Sorry, sometimes the best and most romantic stories we can make up don't end the way we might hope. This is a response to this letter.


Hello, I received your pigeon. An amazing bird of rainbow colors; so few I have known know where to go. I will return him to you; I hope that he will find his way.

I wandered on to your camp the other day, and I was so glad, my heart flooded for the mere promise of a world other than mine. And then I saw you, your raw flesh pink in the darkness and your long, black hair a net with trailing threads, waving in the wind but always centered on your small head. I saw your smile flash now and again behind that eddy, and your teeth were brilliant in a small mouth.

You were enjoying the snow.

I guess you don't know what a snow drift means to me, who have for so many years waded through the darkness of ice and longed for the brilliance of the sun.

I was there, next to you, and I was pleased with your joy, but did you think what it means to me to look at the cold, the everyday, that is constant and unchanging in my life? If I have seen snow, I have seen it piled over my life: I have seen the smallest flake on my textbooks for school and I have seen it rising in drifts when I went to a funeral. A wedding is dug out of the banks, and the few green trees I have seen in my life were pushing only the most pitiful, shriveled buds out from behind hard ice. That cold ice is everywhere: we build our houses in it.
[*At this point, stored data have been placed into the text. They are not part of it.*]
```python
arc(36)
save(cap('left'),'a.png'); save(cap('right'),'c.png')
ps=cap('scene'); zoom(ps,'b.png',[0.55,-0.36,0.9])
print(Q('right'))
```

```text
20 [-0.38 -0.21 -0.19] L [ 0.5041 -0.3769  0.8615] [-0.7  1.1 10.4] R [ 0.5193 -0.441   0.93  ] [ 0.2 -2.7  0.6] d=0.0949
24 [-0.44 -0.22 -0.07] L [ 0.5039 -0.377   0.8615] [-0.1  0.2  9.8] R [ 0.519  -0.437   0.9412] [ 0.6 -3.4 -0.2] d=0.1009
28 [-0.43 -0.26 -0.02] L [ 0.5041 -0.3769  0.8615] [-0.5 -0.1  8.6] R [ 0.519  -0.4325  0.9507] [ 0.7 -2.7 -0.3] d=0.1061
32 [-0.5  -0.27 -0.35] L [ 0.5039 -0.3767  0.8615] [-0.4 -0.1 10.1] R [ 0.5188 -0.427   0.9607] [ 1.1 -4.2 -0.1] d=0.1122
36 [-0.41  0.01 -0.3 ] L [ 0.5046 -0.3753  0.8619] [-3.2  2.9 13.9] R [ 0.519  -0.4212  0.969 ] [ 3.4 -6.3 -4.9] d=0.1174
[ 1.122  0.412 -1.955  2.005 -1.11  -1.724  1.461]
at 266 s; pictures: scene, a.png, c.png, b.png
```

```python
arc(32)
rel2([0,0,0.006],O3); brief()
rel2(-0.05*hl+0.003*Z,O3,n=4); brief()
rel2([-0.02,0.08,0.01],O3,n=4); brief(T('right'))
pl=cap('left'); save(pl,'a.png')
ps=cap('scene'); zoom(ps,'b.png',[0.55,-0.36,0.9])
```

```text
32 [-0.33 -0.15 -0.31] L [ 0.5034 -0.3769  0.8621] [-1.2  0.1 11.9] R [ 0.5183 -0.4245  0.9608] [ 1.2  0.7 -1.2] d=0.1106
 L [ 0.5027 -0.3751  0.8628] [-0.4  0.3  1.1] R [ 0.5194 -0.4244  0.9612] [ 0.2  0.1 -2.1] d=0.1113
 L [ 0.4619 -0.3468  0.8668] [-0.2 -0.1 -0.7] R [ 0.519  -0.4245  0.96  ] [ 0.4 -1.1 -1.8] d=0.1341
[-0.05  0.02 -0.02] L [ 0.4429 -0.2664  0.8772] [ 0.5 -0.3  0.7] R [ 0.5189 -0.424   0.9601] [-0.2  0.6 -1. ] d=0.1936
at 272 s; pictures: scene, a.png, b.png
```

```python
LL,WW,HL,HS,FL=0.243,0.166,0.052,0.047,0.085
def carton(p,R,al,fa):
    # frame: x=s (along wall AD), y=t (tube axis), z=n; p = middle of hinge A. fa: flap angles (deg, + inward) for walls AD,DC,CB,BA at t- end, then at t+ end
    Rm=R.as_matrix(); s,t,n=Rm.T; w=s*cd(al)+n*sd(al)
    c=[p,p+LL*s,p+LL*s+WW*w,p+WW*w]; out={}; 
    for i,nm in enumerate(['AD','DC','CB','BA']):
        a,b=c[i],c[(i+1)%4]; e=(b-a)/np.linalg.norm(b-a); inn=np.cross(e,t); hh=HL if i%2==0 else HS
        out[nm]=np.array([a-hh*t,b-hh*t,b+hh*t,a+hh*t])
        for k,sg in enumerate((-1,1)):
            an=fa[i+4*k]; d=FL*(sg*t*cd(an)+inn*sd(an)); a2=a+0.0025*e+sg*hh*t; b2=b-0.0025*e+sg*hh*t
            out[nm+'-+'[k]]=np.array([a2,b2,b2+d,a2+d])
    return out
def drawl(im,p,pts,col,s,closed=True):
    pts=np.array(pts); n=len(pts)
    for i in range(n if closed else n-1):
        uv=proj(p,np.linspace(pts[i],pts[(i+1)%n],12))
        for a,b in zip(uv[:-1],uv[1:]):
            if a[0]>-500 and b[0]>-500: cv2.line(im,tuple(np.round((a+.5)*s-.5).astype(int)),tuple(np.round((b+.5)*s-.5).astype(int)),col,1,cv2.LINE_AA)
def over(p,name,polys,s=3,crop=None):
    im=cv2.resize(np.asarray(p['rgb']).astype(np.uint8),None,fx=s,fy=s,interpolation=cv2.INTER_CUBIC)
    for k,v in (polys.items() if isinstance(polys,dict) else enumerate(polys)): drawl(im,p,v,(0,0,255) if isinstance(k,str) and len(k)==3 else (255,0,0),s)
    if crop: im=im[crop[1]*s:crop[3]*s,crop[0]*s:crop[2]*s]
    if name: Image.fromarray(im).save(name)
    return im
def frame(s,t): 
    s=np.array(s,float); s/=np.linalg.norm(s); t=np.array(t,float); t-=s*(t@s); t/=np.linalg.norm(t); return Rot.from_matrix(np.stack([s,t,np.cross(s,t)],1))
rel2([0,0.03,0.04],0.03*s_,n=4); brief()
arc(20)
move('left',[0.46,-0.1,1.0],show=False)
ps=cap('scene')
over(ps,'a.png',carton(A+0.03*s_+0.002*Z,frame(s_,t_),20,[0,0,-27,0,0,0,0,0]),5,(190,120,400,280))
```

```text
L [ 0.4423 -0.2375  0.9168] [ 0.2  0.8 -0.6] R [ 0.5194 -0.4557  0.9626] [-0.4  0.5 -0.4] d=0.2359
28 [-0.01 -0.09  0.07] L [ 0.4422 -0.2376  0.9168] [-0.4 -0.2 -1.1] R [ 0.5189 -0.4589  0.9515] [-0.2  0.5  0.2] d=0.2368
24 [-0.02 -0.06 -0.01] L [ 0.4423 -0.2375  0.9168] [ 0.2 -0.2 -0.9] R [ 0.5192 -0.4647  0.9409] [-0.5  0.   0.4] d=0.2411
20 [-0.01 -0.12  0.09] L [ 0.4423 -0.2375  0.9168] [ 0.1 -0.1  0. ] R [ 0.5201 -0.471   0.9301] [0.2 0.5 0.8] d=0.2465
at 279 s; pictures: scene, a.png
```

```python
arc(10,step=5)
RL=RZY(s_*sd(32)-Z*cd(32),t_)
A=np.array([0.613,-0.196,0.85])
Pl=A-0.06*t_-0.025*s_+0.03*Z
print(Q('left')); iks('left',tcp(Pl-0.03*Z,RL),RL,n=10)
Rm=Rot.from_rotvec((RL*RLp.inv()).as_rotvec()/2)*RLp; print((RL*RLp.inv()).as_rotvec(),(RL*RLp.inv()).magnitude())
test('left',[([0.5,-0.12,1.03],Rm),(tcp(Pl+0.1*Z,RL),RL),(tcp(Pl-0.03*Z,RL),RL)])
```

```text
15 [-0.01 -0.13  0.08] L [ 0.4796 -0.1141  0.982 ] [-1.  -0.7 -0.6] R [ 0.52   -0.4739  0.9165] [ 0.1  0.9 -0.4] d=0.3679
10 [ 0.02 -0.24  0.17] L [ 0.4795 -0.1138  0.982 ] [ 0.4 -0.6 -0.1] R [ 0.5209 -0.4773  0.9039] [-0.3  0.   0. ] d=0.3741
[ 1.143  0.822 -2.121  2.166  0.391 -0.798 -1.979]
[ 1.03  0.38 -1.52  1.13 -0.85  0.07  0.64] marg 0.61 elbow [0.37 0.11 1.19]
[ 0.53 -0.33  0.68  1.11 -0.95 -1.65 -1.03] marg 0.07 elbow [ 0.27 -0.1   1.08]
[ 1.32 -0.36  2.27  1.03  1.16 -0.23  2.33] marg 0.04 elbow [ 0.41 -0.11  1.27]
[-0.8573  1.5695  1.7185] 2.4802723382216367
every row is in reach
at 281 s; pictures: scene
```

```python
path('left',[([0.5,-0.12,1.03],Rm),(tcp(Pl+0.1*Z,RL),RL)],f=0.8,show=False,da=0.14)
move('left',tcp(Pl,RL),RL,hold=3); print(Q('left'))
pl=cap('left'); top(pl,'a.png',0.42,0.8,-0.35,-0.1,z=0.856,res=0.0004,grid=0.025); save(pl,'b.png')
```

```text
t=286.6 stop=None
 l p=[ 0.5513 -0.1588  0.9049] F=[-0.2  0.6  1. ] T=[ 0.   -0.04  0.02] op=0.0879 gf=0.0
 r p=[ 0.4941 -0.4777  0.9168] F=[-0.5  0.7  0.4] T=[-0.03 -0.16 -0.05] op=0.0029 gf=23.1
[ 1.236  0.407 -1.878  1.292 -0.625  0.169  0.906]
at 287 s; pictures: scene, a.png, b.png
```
I admit I have taken a feather from your pigeon, or more than one: the green that is familiar from those striving trees, and orange, that I only see as the sun sets. It only flinched a little, and a single drop of blood fell on the snow.

So I have a calendar that advances. It tells me from a history unknown to me that I will always see this world. I will dig, and I will dig, and you wonder why I might want to rise above it into the clouds that are made of small drops of water; they melt in the sun, but nothing melts here. My stomach, like the ice, is one hard, twisting space, without release.

But you beckon to me. You beckon to me with your beautiful vision of what great expanse, a world of emptiness that is warmed by the sun, where the beginning becomes the end over and over.

Your birds are dirty, and you ride naked. I will cut into my dark expanse of ice and go to sleep, but never forgive that you thought you were better.